Invoices/receipts include: 

☐ Name of the patient.

☐ Date of service.

☐ Name and title of the physiotherapist, physiotherapist assistant, and others who provided care under the PT’s supervision.

☐ Description of the care, service or product provided.

☐ Amount of the fee for the care, service or product.

☐ Any payment received.

Privacy Requirements

Physiotherapists must comply with all legislation that protects the confidentiality of personal information and personal health information.
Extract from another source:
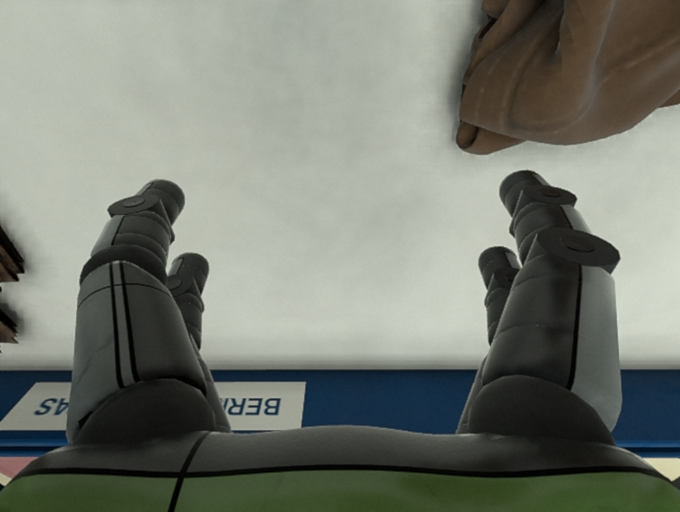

Here are some things physiotherapists must know related to privacy:

☐ I know who the Health Information Custodian is for my patient’s records.

☐ I understand my duties as either the Health Information Custodian or an agent of the Health Information Custodian (for example, by reviewing the College’s privacy resources).

☐ I have/follow policies and practices that protect patient confidentiality in the course of collecting, storing, using, transmitting and disposing of personal health information.

☐ My patients are aware of who has custody and control of their personal health information (i.e. who is the Health Information Custodian) and how their personal health information will be managed.

☐ I obtain explicit consent from patients before disclosing their personal health information to someone who is not a health provider involved in their care.

☐ I know how to respond to a request to access a patient’s health records (for example, by reviewing information from the Information and Privacy Commissioner).